Unlocking Insights into Brains and Behavior Through Worms

The University of Leeds has collaborated with a leading American institution on research that helps to crack the code that relates brain and behaviour.

Researchers at Massachusetts Institute of Technology (MIT) mapped how neurons across the tiny brain of the microscopic C. elegans worm encode its behaviours – such as movement and feeding – revealing many new insights about its nervous system. Published in the prestigious journal Cell, the team produced an atlas of how each brain cell encodes the animal’s actions, revealing the underlying “logic” of how the worm’s brain produces a sophisticated and flexible repertoire of behaviours.

Previous pioneering research, carried out by University of Leeds PhD student Elpiniki Kalogeropoulou, from the Schools of Computing and Biology, had genetically engineered a unique set of these creatures to lack a particular set of brain cells – those that affect their ability to turn. The MIT academics used these distinctive animals to test if their map of the brain’s turning and steering neurons was correct. The research revealed that when these cells are eliminated, the logic of the brain and its activity changes – exactly as predicted.

Worm bank
Professor Netta Cohen, a Systems and Computational Neuroscientist in the School of Computing at Leeds, co-supervised the PhD research along with Professor Ian Hope, from the School of Biology at Leeds.
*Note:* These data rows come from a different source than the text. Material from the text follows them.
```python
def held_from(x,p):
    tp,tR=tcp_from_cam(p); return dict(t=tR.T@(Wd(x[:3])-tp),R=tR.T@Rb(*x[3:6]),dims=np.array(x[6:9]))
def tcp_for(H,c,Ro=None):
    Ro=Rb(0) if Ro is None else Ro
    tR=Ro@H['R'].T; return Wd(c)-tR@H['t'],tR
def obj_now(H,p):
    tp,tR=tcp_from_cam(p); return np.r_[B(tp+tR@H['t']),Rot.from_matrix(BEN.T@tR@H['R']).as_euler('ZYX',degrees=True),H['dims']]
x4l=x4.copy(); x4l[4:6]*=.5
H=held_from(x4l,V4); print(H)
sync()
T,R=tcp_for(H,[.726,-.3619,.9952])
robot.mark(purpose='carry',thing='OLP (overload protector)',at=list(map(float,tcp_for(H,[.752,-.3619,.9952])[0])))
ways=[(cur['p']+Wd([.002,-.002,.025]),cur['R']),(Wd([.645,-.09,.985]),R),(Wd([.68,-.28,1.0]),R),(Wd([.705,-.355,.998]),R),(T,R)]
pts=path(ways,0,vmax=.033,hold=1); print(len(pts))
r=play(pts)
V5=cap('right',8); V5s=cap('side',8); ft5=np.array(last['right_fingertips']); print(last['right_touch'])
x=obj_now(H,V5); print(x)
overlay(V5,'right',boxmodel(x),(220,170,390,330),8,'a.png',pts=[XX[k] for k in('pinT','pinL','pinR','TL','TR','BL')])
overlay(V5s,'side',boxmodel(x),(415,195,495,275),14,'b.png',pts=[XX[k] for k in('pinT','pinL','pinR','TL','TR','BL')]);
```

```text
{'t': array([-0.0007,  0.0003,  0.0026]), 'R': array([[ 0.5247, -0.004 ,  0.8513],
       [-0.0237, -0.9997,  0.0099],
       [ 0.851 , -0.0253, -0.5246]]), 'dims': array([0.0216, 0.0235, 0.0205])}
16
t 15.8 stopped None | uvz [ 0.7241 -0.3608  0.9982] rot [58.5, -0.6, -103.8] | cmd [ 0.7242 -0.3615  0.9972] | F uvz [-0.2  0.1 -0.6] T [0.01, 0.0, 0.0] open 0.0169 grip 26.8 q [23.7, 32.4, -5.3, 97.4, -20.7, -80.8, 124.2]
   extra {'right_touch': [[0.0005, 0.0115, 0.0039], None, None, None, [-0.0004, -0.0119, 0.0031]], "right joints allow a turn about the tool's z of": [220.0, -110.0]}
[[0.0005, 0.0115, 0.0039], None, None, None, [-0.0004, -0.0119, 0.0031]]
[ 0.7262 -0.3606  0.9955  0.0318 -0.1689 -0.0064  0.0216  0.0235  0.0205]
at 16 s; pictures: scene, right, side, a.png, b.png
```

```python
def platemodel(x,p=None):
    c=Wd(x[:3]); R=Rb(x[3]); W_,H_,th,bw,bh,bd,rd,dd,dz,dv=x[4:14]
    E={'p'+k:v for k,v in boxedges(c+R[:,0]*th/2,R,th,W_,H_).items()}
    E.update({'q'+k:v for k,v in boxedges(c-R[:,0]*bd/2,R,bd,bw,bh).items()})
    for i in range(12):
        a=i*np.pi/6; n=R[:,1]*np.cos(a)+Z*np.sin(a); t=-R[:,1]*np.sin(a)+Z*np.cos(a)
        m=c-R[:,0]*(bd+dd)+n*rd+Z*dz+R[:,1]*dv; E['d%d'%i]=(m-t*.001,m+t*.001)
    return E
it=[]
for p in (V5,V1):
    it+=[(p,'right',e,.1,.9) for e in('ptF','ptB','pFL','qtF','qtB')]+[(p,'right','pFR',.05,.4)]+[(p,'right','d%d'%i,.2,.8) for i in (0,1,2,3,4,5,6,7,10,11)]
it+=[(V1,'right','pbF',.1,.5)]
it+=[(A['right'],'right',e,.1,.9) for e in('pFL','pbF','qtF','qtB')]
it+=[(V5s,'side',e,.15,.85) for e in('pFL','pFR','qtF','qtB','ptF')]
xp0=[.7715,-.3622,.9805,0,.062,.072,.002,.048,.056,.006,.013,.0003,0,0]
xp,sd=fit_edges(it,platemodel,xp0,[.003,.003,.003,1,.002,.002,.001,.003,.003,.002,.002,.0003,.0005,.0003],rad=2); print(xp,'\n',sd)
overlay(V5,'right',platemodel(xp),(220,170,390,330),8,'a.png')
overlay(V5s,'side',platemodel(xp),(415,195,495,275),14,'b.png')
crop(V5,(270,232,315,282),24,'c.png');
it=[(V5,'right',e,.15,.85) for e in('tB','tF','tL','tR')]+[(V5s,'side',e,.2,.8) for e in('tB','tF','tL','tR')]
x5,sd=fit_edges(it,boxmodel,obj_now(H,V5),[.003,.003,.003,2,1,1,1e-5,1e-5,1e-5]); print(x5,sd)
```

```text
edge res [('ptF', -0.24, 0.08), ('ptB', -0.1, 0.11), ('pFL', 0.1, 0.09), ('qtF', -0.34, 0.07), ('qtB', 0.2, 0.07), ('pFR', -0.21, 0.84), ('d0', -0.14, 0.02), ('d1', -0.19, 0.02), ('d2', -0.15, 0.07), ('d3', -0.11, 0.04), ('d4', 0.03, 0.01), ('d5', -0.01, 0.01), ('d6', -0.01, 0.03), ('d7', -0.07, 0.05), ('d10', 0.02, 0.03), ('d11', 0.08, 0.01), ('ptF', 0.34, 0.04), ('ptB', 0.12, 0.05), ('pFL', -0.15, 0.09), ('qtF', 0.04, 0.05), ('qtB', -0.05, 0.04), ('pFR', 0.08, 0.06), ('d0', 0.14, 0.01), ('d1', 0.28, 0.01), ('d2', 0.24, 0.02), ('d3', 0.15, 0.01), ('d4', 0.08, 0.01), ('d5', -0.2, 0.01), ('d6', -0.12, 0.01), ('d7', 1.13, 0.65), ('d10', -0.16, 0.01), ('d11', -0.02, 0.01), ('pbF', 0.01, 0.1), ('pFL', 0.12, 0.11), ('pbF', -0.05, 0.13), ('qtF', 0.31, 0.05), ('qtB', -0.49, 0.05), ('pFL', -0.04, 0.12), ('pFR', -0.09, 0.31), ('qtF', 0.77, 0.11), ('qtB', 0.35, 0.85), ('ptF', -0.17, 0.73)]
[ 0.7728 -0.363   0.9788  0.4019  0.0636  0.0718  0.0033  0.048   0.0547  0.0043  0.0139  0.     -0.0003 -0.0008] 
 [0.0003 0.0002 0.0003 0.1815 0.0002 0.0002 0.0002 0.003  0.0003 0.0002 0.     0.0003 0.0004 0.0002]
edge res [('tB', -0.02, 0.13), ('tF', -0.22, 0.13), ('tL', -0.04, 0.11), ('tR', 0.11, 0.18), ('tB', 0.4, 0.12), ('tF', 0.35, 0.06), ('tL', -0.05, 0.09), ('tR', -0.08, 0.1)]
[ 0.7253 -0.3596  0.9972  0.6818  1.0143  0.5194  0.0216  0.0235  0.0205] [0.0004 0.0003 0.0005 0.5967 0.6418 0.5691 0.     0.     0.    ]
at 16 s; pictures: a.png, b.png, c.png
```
She assisted with the MIT study and said: “This collaboration demonstrates one of the great advantages of the C. elegans field – that we can easily send specimen from one lab to another – or order them from a ‘worm bank’. It makes it really easy to collaborate and push the science forward.”

Dr Kalogeropoulou added: “The advantage of our worms is that we targeted cells that nobody else had looked at before – and these cells have a very specific effect on turning behaviours, without messing other things up. These worms enabled MIT to test their theories.”

Understanding the full relationship between brain activity and behaviour has long proved an insurmountable challenge. But after inventing new technologies and methods for the purpose, a team of scientists in The Picower Institute for Learning and Memory at MIT has produced a rigorous accounting of most neurons in the tiny brain of a humble C. elegans worm.

WormWideWeb
“This study provides a global map of how the animal’s nervous system is organized to control behaviour,” said senior author Steven Flavell, Associate Professor in MIT’s Department of Brain and Cognitive Sciences. MIT Graduate students Jungsoo Kim and Adam Atanas, who each earned their PhDs this spring for the research, are the study’s co-lead authors. They have made all their data, and the findings of their model and atlas, freely available to fellow researchers at a website called the WormWideWeb.

C. elegans are nematodes that feed on bacteria found in rotting vegetation in gardens. They are only around a millimetre in length and as thin as a human hair.
An adult worm has exactly 302 cells in its nervous system – by comparison, the human brain has around 100 billion cells. But almost two-thirds of the worm’s nerve cells form a ring in the head region, where they make thousands of connections with each other. This ‘brain’ is the control centre of the animal, where much of the sensing and decision-making takes place. It’s the only animal brain which has been anatomically mapped, so all the cells are known, as well as their neighbours, and how they wire up.

Professor Cohen’s recent work, published in Nature in 2021, maps the structure of this brain, and builds a complete brain-map of its circuitry. The current study adds another important level of understanding: the link to behaviour. Even though the brain is very compact, the animal displays a range of complex behaviours, and neuroscientists have been interested in understanding its brain for decades.

The new research revealed three novel observations:
• neurons track behaviour not only of the present moment but also the recent past
• they tune their encoding of behaviours, such as motion, based on a surprising variety of factors
• and many neurons simultaneously encode multiple behaviours.

Another major outcome of the team’s work was that while most neurons always obeyed the predictions of the model, a smaller set of neurons in the worm’s brain—about 30 percent of those that encode behaviour—was able to flexibly remap their behaviour encoding, essentially taking on new jobs.
Through careful analysis of the data, the scientists developed the C. elegans Probabilistic Neural Encoding Model. The model, encapsulated in a single equation, accounts for how each neuron represents various factors to accurately predict whether and how the neural activity reflects behaviour. Nearly 60 percent of the neurons in the worm’s head indeed accounted for at least one behaviour.